В доме было прохладно, стоял полумрак. Ослепленные резкой переменой освещения, они с трудом различили бабушку Вылкану, которая пряла, сидя у окна.
— Бабушка, хватит работать!.. Вот устроюсь, возьму тебя к себе месяца на два, ты и отдохнешь.
— Мне подлечиться бы неплохо, на воды, внучек…
— И на воды тебя отправлю, бабуся… А насчет плитки не беспокойся. Вечером, как вернусь, починю. Я в этом деле разбираюсь. Завтра, — взглянув на ноги, добавил он как бы про себя, — хорошо бы ботинки отнести в починку.
Выйдя за ворота, Стефан, хотя он уже попрощался, снова повернулся к дому и, стоя в светлом проеме калитки, шутливо поклонившись, весело сказал:
— До свидания, отец, до свидания, бабуся!
Он зашагал в гору, прямиком к центру села.
Старики стояли и глядели ему вслед.
VI
Бабушка Вылкана молча пряла, сидя возле открытых дверей, — вытаскивала нить за нитью из пышной черной кудели. В дверь заглянула и тотчас испуганно скрылась Дина — племянница, жившая неподалеку. Бабушка Вылкана перестала прясть и застыла в ожидании. Снова показалась Дина, бледная, чем-то встревоженная: в руках она держала нож и недочищенную головку лука.
— Теть, ты что делаешь? — прерывающимся голосом спросила она.
— Как что? Пряду, — ответила бабушка Вылкана и быстро накрутила нить на веретено.
— Бросай прясть!
— Я и так кончаю, пора тесто месить… а что?
— Не надо месить!
— Почему? Что случилось? — поднявшись, с беспокойством спросила бабушка Вылкана.
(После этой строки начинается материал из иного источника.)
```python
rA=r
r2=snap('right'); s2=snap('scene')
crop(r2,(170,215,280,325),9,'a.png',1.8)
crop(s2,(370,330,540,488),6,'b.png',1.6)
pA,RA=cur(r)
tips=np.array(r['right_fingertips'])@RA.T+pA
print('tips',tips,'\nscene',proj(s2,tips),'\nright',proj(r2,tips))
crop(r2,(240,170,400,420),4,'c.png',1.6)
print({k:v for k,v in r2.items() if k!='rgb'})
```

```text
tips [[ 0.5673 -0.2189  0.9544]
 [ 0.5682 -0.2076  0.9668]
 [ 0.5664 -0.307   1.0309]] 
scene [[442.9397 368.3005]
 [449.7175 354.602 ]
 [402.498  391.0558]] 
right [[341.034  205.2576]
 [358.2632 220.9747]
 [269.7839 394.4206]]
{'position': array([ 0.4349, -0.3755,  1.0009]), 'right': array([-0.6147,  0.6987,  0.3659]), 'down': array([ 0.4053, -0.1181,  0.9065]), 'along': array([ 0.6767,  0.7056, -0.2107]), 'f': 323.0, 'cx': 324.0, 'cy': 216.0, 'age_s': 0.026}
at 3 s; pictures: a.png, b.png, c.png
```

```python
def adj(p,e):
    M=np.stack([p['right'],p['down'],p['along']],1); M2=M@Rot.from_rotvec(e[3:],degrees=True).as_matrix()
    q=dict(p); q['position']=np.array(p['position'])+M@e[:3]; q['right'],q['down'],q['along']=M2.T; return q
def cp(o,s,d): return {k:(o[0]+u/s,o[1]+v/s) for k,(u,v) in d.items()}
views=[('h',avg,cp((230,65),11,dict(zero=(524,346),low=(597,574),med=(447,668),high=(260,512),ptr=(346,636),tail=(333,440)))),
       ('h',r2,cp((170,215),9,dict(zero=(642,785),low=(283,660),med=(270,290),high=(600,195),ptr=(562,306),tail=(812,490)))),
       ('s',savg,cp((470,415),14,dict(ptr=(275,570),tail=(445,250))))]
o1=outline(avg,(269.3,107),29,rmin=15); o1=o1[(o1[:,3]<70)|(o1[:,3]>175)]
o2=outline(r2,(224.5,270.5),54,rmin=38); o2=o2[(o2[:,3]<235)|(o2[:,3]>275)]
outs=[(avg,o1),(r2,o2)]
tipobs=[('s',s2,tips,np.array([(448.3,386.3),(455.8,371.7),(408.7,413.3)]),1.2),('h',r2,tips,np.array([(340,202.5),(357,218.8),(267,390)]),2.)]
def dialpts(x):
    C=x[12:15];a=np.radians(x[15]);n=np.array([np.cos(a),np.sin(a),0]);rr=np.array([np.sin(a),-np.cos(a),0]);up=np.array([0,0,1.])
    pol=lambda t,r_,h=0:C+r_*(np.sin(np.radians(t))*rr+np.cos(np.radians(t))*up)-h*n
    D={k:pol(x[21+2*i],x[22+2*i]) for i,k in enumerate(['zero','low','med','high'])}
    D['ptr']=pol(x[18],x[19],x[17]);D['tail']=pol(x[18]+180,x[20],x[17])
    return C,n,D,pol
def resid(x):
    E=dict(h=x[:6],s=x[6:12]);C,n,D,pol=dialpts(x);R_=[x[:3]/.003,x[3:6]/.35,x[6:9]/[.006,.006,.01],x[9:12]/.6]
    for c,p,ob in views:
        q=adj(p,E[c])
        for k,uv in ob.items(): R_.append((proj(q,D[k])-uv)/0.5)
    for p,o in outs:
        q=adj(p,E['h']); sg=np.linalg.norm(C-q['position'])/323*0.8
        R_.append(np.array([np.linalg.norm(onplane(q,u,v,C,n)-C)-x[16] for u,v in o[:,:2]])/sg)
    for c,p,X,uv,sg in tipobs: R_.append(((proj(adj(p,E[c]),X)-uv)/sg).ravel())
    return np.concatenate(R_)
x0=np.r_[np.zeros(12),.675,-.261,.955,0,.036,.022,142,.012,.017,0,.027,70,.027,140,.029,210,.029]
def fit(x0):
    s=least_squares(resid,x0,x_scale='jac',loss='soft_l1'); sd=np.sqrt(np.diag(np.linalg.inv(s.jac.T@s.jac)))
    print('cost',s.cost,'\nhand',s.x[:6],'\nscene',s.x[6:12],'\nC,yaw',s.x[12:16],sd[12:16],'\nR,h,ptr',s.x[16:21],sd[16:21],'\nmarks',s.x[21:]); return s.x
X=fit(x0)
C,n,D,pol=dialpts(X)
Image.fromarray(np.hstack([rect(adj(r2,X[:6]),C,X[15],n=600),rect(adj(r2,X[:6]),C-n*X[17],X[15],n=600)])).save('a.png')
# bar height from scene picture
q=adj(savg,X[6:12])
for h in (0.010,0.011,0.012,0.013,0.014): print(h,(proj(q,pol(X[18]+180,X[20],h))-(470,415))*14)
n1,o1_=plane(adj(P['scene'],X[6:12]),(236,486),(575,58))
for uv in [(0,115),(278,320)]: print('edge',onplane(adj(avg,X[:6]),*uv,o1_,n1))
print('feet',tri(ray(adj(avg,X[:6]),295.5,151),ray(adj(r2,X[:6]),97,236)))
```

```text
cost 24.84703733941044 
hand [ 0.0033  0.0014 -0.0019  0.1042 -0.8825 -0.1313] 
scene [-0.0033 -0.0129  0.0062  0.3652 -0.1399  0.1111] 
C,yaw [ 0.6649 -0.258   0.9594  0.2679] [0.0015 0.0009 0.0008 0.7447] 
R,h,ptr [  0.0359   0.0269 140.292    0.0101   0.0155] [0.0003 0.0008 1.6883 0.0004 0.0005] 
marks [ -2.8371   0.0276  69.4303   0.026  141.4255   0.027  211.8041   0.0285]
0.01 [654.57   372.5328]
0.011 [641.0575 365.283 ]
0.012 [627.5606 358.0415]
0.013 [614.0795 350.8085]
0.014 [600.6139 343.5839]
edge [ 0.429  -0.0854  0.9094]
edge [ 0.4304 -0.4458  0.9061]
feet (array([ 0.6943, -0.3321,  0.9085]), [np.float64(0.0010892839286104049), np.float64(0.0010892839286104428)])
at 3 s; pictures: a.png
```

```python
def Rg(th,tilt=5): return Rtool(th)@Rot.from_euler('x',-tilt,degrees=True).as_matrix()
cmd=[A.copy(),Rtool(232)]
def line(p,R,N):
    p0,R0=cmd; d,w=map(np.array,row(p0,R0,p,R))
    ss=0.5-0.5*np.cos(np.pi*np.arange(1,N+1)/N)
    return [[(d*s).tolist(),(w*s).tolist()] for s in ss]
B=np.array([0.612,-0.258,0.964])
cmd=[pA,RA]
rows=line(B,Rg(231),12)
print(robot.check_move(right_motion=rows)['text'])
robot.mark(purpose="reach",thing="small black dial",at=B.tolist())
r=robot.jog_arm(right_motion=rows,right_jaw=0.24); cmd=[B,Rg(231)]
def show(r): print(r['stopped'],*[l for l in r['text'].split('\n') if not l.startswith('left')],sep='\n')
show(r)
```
— Стефан… плохо ему… там, наверху, у большого моста; он вас туда зовет… Ой-ой-ой! — воскликнула она, взглянув себе на руки, — Позабыла сковородку на плите! Сгорит. А вы бегите! Бегите! — И, не дождавшись ответа тетки, она убежала.
— Стефан! Плохо, говоришь? Как же так — ведь он совсем здоровым из дому ушел! — говорила уже сама с собой бабушка Вылкана, вся дрожа от волнения, и побежала за сыном.
Николай Назаров только что начал вскапывать грядку под поздние овощи. Увидев, что мать, с веретеном в руке, с прялкой за поясом, встревоженная, спешит к нему, он вонзил лопату в землю и, поставив на нее ногу, спросил:
— Что случилось, мать?
— Что случилось? Стефан!.. Прибегала Дина… Стефану, говорит, стало плохо, там, наверху, у большого моста… «Бегите, говорит, скорее!» Боже, боже, что же с ним? — заплакала она.
— Плохо, говоришь? Стефану?.. Но ведь он был совсем здоров!
Оставив лопату воткнутой в землю, Назаров выбежал за ворота и бросился к центру села, к мосту. У ворот стояли люди и тревожно переговаривались. Стоило Назарову приблизиться, как они скрывались, а потом снова выходили за ворота и глядели ему вслед. Бежать в гору было тяжело. Назаров выбился из сил. Опершись о телефонный столб, он постоял несколько секунд с закрытыми глазами, чувствуя, как бешено колотится сердце. Один-единственный вопрос сдавливал ему горло, заполнял сознание: что же стряслось с его мальчиком? Внутри у него все ходило ходуном, как на море в шторм, бессмысленно металось из стороны в сторону. На минуту страшная догадка, подобно вспышке молнии, озарила хаос его мыслей и чувств, и, собрав последние силы, он снова бросился к реке…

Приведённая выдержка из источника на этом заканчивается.